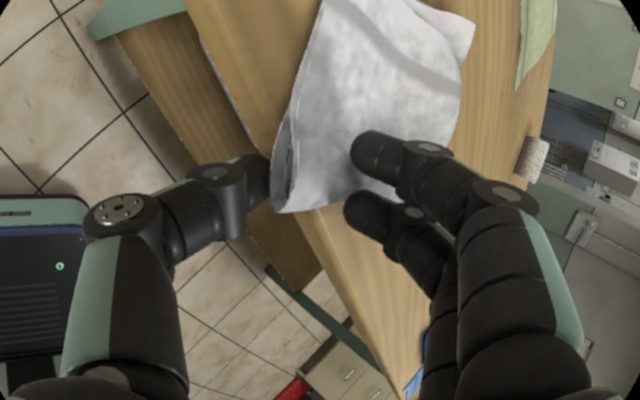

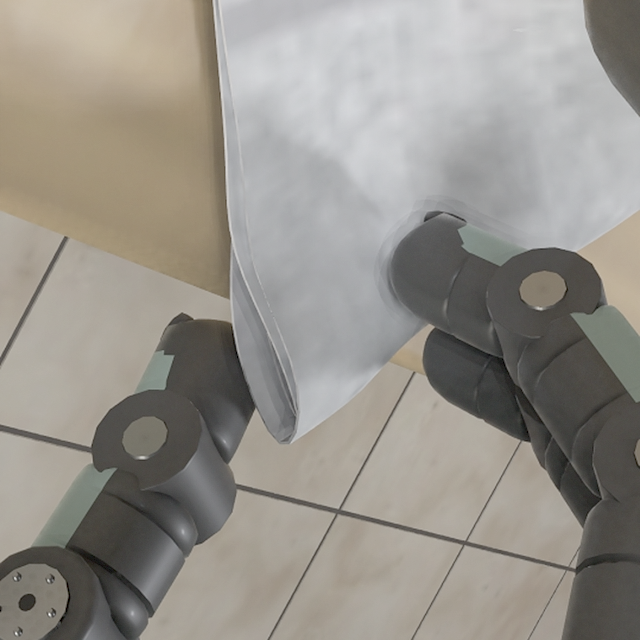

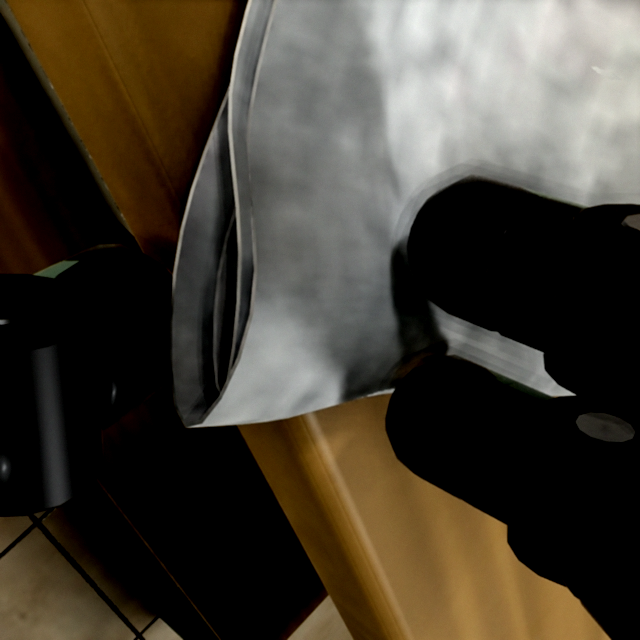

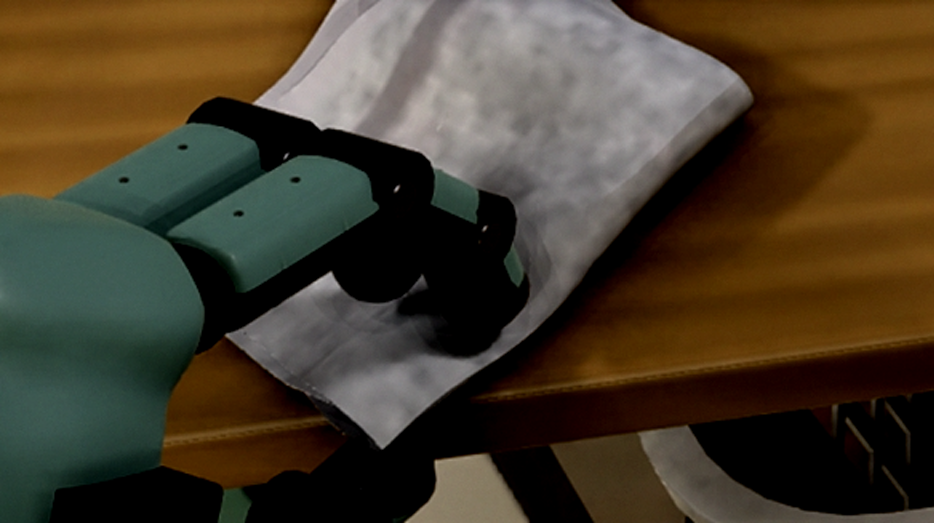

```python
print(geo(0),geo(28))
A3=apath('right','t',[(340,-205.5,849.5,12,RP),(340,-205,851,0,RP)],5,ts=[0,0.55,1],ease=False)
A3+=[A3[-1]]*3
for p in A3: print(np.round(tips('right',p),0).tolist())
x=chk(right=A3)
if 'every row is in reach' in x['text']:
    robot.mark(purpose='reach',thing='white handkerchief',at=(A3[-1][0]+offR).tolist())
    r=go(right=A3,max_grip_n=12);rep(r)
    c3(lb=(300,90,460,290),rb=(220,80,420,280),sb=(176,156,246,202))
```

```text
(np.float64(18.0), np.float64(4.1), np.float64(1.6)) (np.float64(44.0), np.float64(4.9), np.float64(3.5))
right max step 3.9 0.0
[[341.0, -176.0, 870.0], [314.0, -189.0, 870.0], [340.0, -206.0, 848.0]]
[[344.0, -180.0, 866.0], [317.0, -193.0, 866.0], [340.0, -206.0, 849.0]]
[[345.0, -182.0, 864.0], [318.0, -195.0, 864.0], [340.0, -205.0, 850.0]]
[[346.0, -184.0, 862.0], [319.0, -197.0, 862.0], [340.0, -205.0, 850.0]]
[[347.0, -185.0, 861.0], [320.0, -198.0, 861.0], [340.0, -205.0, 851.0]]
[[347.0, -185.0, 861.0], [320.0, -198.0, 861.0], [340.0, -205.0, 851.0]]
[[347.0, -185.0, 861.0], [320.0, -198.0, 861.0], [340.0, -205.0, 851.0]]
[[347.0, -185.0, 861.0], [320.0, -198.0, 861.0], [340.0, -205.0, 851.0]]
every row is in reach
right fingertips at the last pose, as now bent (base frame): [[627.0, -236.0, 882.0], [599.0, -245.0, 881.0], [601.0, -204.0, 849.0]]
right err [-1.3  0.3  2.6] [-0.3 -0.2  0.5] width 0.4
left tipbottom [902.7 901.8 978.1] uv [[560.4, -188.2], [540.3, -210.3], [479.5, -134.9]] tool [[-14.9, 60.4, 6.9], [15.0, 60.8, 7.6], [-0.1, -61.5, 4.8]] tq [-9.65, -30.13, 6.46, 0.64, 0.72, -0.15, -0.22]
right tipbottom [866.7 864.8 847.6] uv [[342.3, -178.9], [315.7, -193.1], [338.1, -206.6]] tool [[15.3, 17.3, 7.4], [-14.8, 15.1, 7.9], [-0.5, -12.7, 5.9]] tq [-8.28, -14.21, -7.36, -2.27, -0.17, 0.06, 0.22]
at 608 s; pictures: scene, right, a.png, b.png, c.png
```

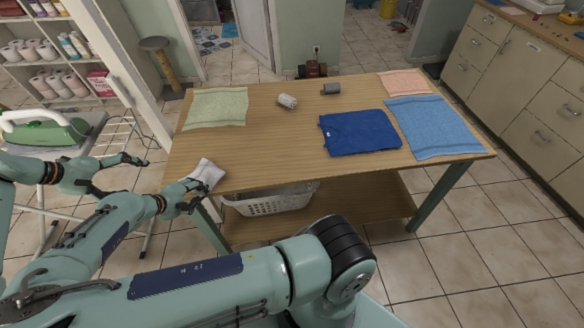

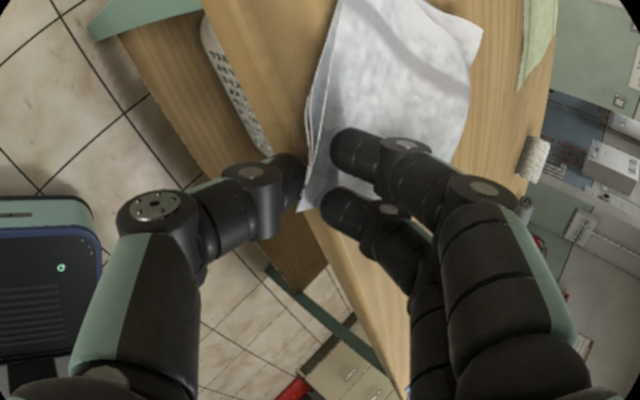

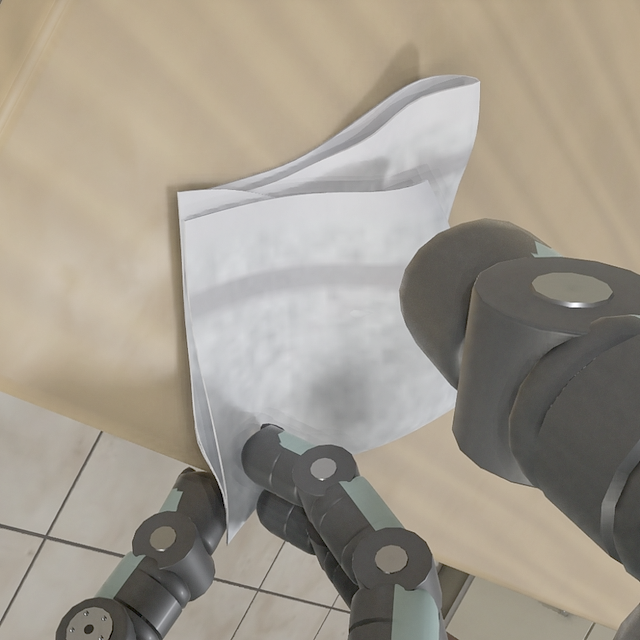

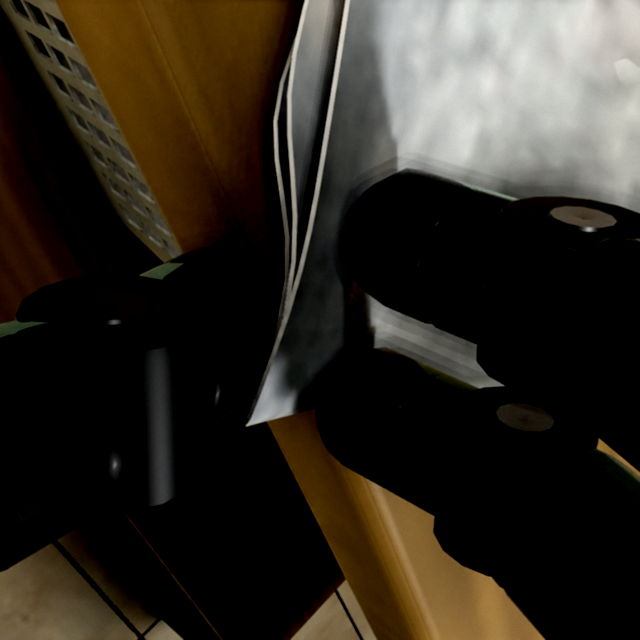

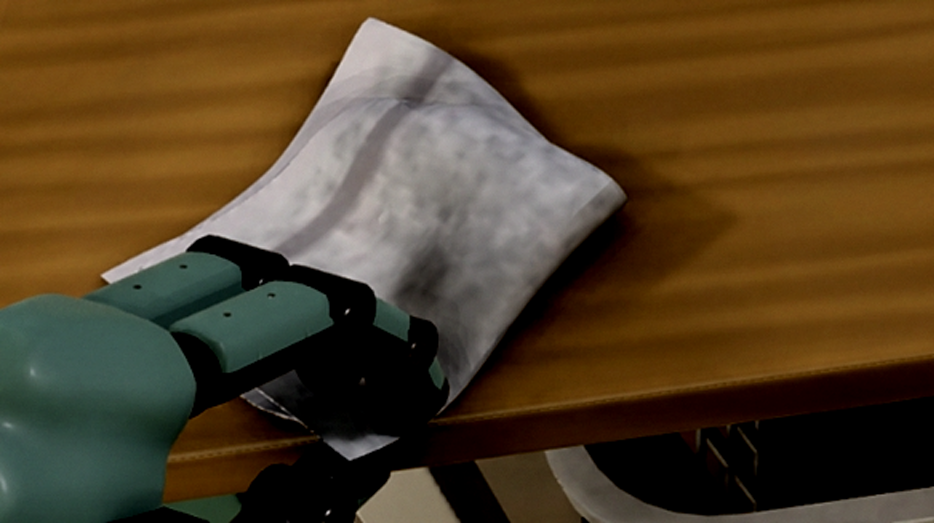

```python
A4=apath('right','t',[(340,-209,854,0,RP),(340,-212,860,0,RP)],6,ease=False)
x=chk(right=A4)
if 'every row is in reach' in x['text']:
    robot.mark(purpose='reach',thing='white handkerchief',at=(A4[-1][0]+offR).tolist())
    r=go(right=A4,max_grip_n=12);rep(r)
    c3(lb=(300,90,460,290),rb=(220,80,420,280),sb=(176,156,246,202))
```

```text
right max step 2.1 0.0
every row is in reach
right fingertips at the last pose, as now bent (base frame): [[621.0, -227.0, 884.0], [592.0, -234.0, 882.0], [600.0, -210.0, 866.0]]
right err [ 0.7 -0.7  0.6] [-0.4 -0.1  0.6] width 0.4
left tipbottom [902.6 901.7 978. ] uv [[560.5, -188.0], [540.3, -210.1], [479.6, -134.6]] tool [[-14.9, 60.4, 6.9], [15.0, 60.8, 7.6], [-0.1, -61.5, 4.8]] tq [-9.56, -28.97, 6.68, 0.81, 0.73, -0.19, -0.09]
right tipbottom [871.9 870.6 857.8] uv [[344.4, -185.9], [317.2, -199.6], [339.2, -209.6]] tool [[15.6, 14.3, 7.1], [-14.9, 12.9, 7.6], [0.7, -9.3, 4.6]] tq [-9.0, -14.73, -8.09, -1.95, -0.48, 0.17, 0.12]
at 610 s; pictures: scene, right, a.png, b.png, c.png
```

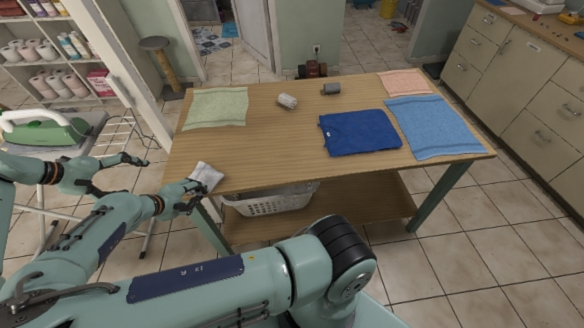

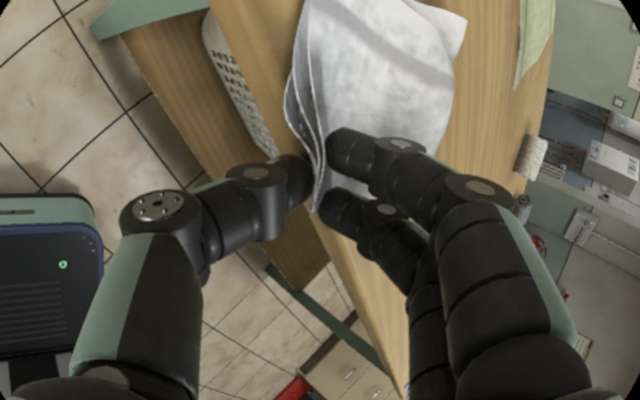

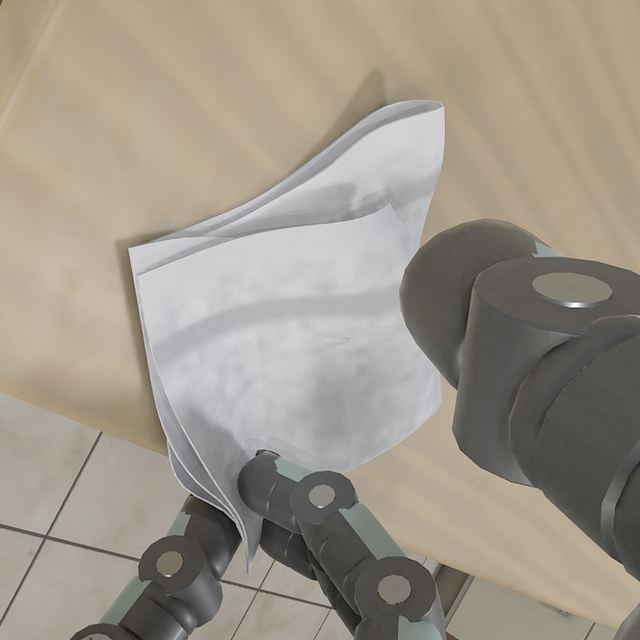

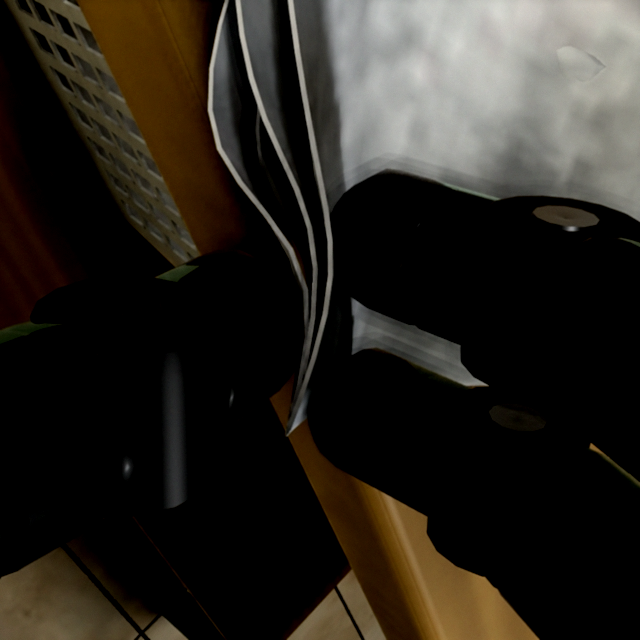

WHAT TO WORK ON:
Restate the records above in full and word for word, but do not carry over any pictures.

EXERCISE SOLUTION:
```python
print(geo(0),geo(28))
A3=apath('right','t',[(340,-205.5,849.5,12,RP),(340,-205,851,0,RP)],5,ts=[0,0.55,1],ease=False)
A3+=[A3[-1]]*3
for p in A3: print(np.round(tips('right',p),0).tolist())
x=chk(right=A3)
if 'every row is in reach' in x['text']:
    robot.mark(purpose='reach',thing='white handkerchief',at=(A3[-1][0]+offR).tolist())
    r=go(right=A3,max_grip_n=12);rep(r)
    c3(lb=(300,90,460,290),rb=(220,80,420,280),sb=(176,156,246,202))
```

```text
(np.float64(18.0), np.float64(4.1), np.float64(1.6)) (np.float64(44.0), np.float64(4.9), np.float64(3.5))
right max step 3.9 0.0
[[341.0, -176.0, 870.0], [314.0, -189.0, 870.0], [340.0, -206.0, 848.0]]
[[344.0, -180.0, 866.0], [317.0, -193.0, 866.0], [340.0, -206.0, 849.0]]
[[345.0, -182.0, 864.0], [318.0, -195.0, 864.0], [340.0, -205.0, 850.0]]
[[346.0, -184.0, 862.0], [319.0, -197.0, 862.0], [340.0, -205.0, 850.0]]
[[347.0, -185.0, 861.0], [320.0, -198.0, 861.0], [340.0, -205.0, 851.0]]
[[347.0, -185.0, 861.0], [320.0, -198.0, 861.0], [340.0, -205.0, 851.0]]
[[347.0, -185.0, 861.0], [320.0, -198.0, 861.0], [340.0, -205.0, 851.0]]
[[347.0, -185.0, 861.0], [320.0, -198.0, 861.0], [340.0, -205.0, 851.0]]
every row is in reach
right fingertips at the last pose, as now bent (base frame): [[627.0, -236.0, 882.0], [599.0, -245.0, 881.0], [601.0, -204.0, 849.0]]
right err [-1.3  0.3  2.6] [-0.3 -0.2  0.5] width 0.4
left tipbottom [902.7 901.8 978.1] uv [[560.4, -188.2], [540.3, -210.3], [479.5, -134.9]] tool [[-14.9, 60.4, 6.9], [15.0, 60.8, 7.6], [-0.1, -61.5, 4.8]] tq [-9.65, -30.13, 6.46, 0.64, 0.72, -0.15, -0.22]
right tipbottom [866.7 864.8 847.6] uv [[342.3, -178.9], [315.7, -193.1], [338.1, -206.6]] tool [[15.3, 17.3, 7.4], [-14.8, 15.1, 7.9], [-0.5, -12.7, 5.9]] tq [-8.28, -14.21, -7.36, -2.27, -0.17, 0.06, 0.22]
at 608 s; pictures: scene, right, a.png, b.png, c.png
```






```python
A4=apath('right','t',[(340,-209,854,0,RP),(340,-212,860,0,RP)],6,ease=False)
x=chk(right=A4)
if 'every row is in reach' in x['text']:
    robot.mark(purpose='reach',thing='white handkerchief',at=(A4[-1][0]+offR).tolist())
    r=go(right=A4,max_grip_n=12);rep(r)
    c3(lb=(300,90,460,290),rb=(220,80,420,280),sb=(176,156,246,202))
```

```text
right max step 2.1 0.0
every row is in reach
right fingertips at the last pose, as now bent (base frame): [[621.0, -227.0, 884.0], [592.0, -234.0, 882.0], [600.0, -210.0, 866.0]]
right err [ 0.7 -0.7  0.6] [-0.4 -0.1  0.6] width 0.4
left tipbottom [902.6 901.7 978. ] uv [[560.5, -188.0], [540.3, -210.1], [479.6, -134.6]] tool [[-14.9, 60.4, 6.9], [15.0, 60.8, 7.6], [-0.1, -61.5, 4.8]] tq [-9.56, -28.97, 6.68, 0.81, 0.73, -0.19, -0.09]
right tipbottom [871.9 870.6 857.8] uv [[344.4, -185.9], [317.2, -199.6], [339.2, -209.6]] tool [[15.6, 14.3, 7.1], [-14.9, 12.9, 7.6], [0.7, -9.3, 4.6]] tq [-9.0, -14.73, -8.09, -1.95, -0.48, 0.17, 0.12]
at 610 s; pictures: scene, right, a.png, b.png, c.png
```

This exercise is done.